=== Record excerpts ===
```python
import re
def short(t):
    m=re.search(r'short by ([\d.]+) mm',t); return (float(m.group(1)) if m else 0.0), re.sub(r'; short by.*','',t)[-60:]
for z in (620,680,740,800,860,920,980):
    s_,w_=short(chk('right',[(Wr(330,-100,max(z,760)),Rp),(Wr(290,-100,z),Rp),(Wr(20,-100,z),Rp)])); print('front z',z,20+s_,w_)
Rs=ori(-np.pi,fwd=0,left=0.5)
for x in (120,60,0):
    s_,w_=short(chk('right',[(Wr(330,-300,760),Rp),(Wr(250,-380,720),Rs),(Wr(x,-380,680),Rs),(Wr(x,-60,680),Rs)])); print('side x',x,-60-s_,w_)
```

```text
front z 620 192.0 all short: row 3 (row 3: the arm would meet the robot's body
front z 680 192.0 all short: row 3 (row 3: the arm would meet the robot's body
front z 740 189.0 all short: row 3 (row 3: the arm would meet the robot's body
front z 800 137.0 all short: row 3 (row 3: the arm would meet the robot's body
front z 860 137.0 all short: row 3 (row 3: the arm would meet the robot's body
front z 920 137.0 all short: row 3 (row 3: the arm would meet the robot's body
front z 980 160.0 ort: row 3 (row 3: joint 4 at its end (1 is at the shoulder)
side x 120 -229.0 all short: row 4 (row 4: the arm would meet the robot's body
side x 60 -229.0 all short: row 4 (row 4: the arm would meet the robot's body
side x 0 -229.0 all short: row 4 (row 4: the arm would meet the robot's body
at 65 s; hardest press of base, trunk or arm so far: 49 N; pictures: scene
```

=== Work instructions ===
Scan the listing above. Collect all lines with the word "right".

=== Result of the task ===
    s_,w_=short(chk('right',[(Wr(330,-100,max(z,760)),Rp),(Wr(290,-100,z),Rp),(Wr(20,-100,z),Rp)])); print('front z',z,20+s_,w_)
    s_,w_=short(chk('right',[(Wr(330,-300,760),Rp),(Wr(250,-380,720),Rs),(Wr(x,-380,680),Rs),(Wr(x,-60,680),Rs)])); print('side x',x,-60-s_,w_)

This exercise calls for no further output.